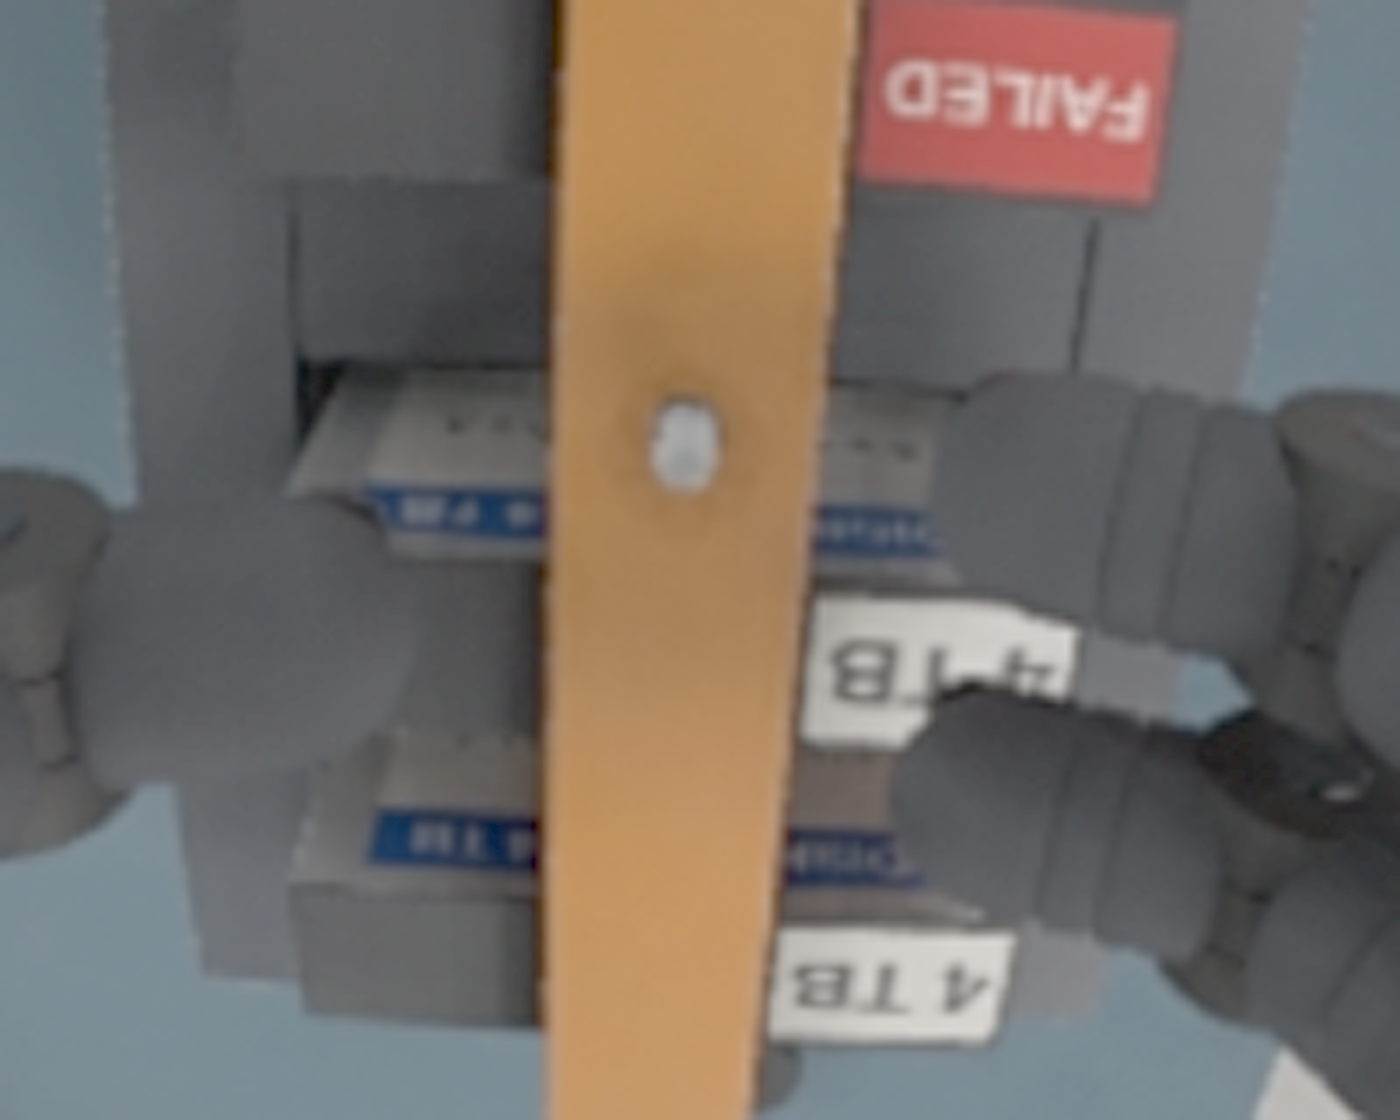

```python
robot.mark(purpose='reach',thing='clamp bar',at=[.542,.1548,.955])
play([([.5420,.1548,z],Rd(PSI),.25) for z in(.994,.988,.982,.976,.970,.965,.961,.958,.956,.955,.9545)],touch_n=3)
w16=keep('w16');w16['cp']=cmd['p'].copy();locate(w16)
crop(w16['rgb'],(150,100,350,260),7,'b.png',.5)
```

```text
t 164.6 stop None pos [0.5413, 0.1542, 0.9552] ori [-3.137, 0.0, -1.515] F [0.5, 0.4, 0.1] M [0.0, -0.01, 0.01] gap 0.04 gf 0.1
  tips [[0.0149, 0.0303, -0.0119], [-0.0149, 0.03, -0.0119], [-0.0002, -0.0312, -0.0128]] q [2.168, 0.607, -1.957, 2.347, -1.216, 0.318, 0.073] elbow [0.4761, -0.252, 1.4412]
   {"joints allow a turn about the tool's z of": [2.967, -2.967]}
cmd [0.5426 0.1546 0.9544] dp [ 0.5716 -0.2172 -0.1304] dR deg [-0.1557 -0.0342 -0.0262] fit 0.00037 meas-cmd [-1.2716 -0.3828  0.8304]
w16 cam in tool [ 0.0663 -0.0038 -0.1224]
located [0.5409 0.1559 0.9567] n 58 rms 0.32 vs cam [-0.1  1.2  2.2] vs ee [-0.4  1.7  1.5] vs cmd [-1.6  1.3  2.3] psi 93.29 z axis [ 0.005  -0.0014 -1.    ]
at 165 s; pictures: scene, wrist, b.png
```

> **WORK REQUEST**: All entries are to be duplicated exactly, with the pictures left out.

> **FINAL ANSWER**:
```python
robot.mark(purpose='reach',thing='clamp bar',at=[.542,.1548,.955])
play([([.5420,.1548,z],Rd(PSI),.25) for z in(.994,.988,.982,.976,.970,.965,.961,.958,.956,.955,.9545)],touch_n=3)
w16=keep('w16');w16['cp']=cmd['p'].copy();locate(w16)
crop(w16['rgb'],(150,100,350,260),7,'b.png',.5)
```

```text
t 164.6 stop None pos [0.5413, 0.1542, 0.9552] ori [-3.137, 0.0, -1.515] F [0.5, 0.4, 0.1] M [0.0, -0.01, 0.01] gap 0.04 gf 0.1
  tips [[0.0149, 0.0303, -0.0119], [-0.0149, 0.03, -0.0119], [-0.0002, -0.0312, -0.0128]] q [2.168, 0.607, -1.957, 2.347, -1.216, 0.318, 0.073] elbow [0.4761, -0.252, 1.4412]
   {"joints allow a turn about the tool's z of": [2.967, -2.967]}
cmd [0.5426 0.1546 0.9544] dp [ 0.5716 -0.2172 -0.1304] dR deg [-0.1557 -0.0342 -0.0262] fit 0.00037 meas-cmd [-1.2716 -0.3828  0.8304]
w16 cam in tool [ 0.0663 -0.0038 -0.1224]
located [0.5409 0.1559 0.9567] n 58 rms 0.32 vs cam [-0.1  1.2  2.2] vs ee [-0.4  1.7  1.5] vs cmd [-1.6  1.3  2.3] psi 93.29 z axis [ 0.005  -0.0014 -1.    ]
at 165 s; pictures: scene, wrist, b.png
```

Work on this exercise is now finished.